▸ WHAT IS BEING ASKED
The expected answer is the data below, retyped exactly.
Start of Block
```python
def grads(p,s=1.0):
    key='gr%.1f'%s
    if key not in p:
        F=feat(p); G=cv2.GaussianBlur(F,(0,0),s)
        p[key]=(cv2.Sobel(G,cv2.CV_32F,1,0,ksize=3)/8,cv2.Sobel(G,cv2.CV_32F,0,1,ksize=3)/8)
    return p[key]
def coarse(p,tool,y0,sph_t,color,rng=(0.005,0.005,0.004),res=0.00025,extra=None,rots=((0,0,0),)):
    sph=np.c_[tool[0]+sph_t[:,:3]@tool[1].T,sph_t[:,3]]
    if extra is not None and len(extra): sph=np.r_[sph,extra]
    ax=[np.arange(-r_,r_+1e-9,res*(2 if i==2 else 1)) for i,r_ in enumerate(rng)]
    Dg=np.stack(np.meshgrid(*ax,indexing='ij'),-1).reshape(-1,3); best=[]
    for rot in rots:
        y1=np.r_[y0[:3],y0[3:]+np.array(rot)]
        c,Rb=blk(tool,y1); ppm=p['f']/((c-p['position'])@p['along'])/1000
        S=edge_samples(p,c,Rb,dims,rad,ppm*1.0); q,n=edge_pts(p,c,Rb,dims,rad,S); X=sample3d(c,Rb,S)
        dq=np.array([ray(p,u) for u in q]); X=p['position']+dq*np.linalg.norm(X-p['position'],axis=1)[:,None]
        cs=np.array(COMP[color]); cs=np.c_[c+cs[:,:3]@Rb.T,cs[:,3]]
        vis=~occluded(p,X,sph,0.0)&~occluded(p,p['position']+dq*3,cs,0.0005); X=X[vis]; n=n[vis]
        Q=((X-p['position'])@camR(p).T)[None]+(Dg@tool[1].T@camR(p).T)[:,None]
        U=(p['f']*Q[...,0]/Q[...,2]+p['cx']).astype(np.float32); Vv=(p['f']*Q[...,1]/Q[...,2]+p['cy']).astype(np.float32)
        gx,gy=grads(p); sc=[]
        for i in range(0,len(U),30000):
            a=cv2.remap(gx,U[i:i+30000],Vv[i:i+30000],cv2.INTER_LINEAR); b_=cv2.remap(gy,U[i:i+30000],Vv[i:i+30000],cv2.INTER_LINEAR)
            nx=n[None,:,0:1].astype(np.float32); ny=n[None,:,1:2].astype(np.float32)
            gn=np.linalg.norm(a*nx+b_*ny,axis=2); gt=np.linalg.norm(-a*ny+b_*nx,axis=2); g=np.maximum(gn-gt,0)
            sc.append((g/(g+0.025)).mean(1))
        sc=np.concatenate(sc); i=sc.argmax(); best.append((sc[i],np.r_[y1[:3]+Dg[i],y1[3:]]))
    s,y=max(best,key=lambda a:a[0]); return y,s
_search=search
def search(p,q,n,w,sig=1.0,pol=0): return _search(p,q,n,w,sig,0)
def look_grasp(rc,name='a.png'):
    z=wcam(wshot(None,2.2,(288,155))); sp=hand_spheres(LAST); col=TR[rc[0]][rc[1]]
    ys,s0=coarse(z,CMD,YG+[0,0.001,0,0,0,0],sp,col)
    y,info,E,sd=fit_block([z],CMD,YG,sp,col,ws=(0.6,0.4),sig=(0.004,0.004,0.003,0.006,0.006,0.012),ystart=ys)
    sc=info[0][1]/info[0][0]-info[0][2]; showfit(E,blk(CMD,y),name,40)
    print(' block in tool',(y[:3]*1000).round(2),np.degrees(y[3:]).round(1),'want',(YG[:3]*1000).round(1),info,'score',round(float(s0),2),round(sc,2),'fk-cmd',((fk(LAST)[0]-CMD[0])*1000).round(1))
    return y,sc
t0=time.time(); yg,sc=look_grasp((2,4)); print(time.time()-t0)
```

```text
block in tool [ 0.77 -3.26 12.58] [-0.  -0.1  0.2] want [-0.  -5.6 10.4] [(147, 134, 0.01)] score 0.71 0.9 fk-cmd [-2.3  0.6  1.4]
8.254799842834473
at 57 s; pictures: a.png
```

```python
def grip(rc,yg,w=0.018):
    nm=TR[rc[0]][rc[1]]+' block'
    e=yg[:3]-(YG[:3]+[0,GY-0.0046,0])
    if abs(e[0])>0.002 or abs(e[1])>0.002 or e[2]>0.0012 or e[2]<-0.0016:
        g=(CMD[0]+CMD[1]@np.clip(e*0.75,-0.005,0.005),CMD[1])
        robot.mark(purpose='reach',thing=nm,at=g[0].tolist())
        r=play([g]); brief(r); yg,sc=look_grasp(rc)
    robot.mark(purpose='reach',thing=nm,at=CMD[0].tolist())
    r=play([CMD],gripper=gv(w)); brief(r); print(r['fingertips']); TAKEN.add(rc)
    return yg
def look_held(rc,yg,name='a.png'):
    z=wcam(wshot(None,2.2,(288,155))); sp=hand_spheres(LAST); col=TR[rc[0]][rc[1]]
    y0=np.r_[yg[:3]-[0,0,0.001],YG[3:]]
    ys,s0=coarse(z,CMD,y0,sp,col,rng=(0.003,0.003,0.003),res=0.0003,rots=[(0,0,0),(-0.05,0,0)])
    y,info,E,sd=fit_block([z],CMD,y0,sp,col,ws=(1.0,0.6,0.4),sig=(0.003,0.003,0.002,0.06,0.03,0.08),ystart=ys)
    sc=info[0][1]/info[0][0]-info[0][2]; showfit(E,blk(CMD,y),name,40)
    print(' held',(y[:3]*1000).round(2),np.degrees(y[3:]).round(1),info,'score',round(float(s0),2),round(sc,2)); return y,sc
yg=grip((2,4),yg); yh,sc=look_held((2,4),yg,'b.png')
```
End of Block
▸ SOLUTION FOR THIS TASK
```python
def grads(p,s=1.0):
    key='gr%.1f'%s
    if key not in p:
        F=feat(p); G=cv2.GaussianBlur(F,(0,0),s)
        p[key]=(cv2.Sobel(G,cv2.CV_32F,1,0,ksize=3)/8,cv2.Sobel(G,cv2.CV_32F,0,1,ksize=3)/8)
    return p[key]
def coarse(p,tool,y0,sph_t,color,rng=(0.005,0.005,0.004),res=0.00025,extra=None,rots=((0,0,0),)):
    sph=np.c_[tool[0]+sph_t[:,:3]@tool[1].T,sph_t[:,3]]
    if extra is not None and len(extra): sph=np.r_[sph,extra]
    ax=[np.arange(-r_,r_+1e-9,res*(2 if i==2 else 1)) for i,r_ in enumerate(rng)]
    Dg=np.stack(np.meshgrid(*ax,indexing='ij'),-1).reshape(-1,3); best=[]
    for rot in rots:
        y1=np.r_[y0[:3],y0[3:]+np.array(rot)]
        c,Rb=blk(tool,y1); ppm=p['f']/((c-p['position'])@p['along'])/1000
        S=edge_samples(p,c,Rb,dims,rad,ppm*1.0); q,n=edge_pts(p,c,Rb,dims,rad,S); X=sample3d(c,Rb,S)
        dq=np.array([ray(p,u) for u in q]); X=p['position']+dq*np.linalg.norm(X-p['position'],axis=1)[:,None]
        cs=np.array(COMP[color]); cs=np.c_[c+cs[:,:3]@Rb.T,cs[:,3]]
        vis=~occluded(p,X,sph,0.0)&~occluded(p,p['position']+dq*3,cs,0.0005); X=X[vis]; n=n[vis]
        Q=((X-p['position'])@camR(p).T)[None]+(Dg@tool[1].T@camR(p).T)[:,None]
        U=(p['f']*Q[...,0]/Q[...,2]+p['cx']).astype(np.float32); Vv=(p['f']*Q[...,1]/Q[...,2]+p['cy']).astype(np.float32)
        gx,gy=grads(p); sc=[]
        for i in range(0,len(U),30000):
            a=cv2.remap(gx,U[i:i+30000],Vv[i:i+30000],cv2.INTER_LINEAR); b_=cv2.remap(gy,U[i:i+30000],Vv[i:i+30000],cv2.INTER_LINEAR)
            nx=n[None,:,0:1].astype(np.float32); ny=n[None,:,1:2].astype(np.float32)
            gn=np.linalg.norm(a*nx+b_*ny,axis=2); gt=np.linalg.norm(-a*ny+b_*nx,axis=2); g=np.maximum(gn-gt,0)
            sc.append((g/(g+0.025)).mean(1))
        sc=np.concatenate(sc); i=sc.argmax(); best.append((sc[i],np.r_[y1[:3]+Dg[i],y1[3:]]))
    s,y=max(best,key=lambda a:a[0]); return y,s
_search=search
def search(p,q,n,w,sig=1.0,pol=0): return _search(p,q,n,w,sig,0)
def look_grasp(rc,name='a.png'):
    z=wcam(wshot(None,2.2,(288,155))); sp=hand_spheres(LAST); col=TR[rc[0]][rc[1]]
    ys,s0=coarse(z,CMD,YG+[0,0.001,0,0,0,0],sp,col)
    y,info,E,sd=fit_block([z],CMD,YG,sp,col,ws=(0.6,0.4),sig=(0.004,0.004,0.003,0.006,0.006,0.012),ystart=ys)
    sc=info[0][1]/info[0][0]-info[0][2]; showfit(E,blk(CMD,y),name,40)
    print(' block in tool',(y[:3]*1000).round(2),np.degrees(y[3:]).round(1),'want',(YG[:3]*1000).round(1),info,'score',round(float(s0),2),round(sc,2),'fk-cmd',((fk(LAST)[0]-CMD[0])*1000).round(1))
    return y,sc
t0=time.time(); yg,sc=look_grasp((2,4)); print(time.time()-t0)
```

```text
block in tool [ 0.77 -3.26 12.58] [-0.  -0.1  0.2] want [-0.  -5.6 10.4] [(147, 134, 0.01)] score 0.71 0.9 fk-cmd [-2.3  0.6  1.4]
8.254799842834473
at 57 s; pictures: a.png
```

```python
def grip(rc,yg,w=0.018):
    nm=TR[rc[0]][rc[1]]+' block'
    e=yg[:3]-(YG[:3]+[0,GY-0.0046,0])
    if abs(e[0])>0.002 or abs(e[1])>0.002 or e[2]>0.0012 or e[2]<-0.0016:
        g=(CMD[0]+CMD[1]@np.clip(e*0.75,-0.005,0.005),CMD[1])
        robot.mark(purpose='reach',thing=nm,at=g[0].tolist())
        r=play([g]); brief(r); yg,sc=look_grasp(rc)
    robot.mark(purpose='reach',thing=nm,at=CMD[0].tolist())
    r=play([CMD],gripper=gv(w)); brief(r); print(r['fingertips']); TAKEN.add(rc)
    return yg
def look_held(rc,yg,name='a.png'):
    z=wcam(wshot(None,2.2,(288,155))); sp=hand_spheres(LAST); col=TR[rc[0]][rc[1]]
    y0=np.r_[yg[:3]-[0,0,0.001],YG[3:]]
    ys,s0=coarse(z,CMD,y0,sp,col,rng=(0.003,0.003,0.003),res=0.0003,rots=[(0,0,0),(-0.05,0,0)])
    y,info,E,sd=fit_block([z],CMD,y0,sp,col,ws=(1.0,0.6,0.4),sig=(0.003,0.003,0.002,0.06,0.03,0.08),ystart=ys)
    sc=info[0][1]/info[0][0]-info[0][2]; showfit(E,blk(CMD,y),name,40)
    print(' held',(y[:3]*1000).round(2),np.degrees(y[3:]).round(1),info,'score',round(float(s0),2),round(sc,2)); return y,sc
yg=grip((2,4),yg); yh,sc=look_held((2,4),yg,'b.png')
```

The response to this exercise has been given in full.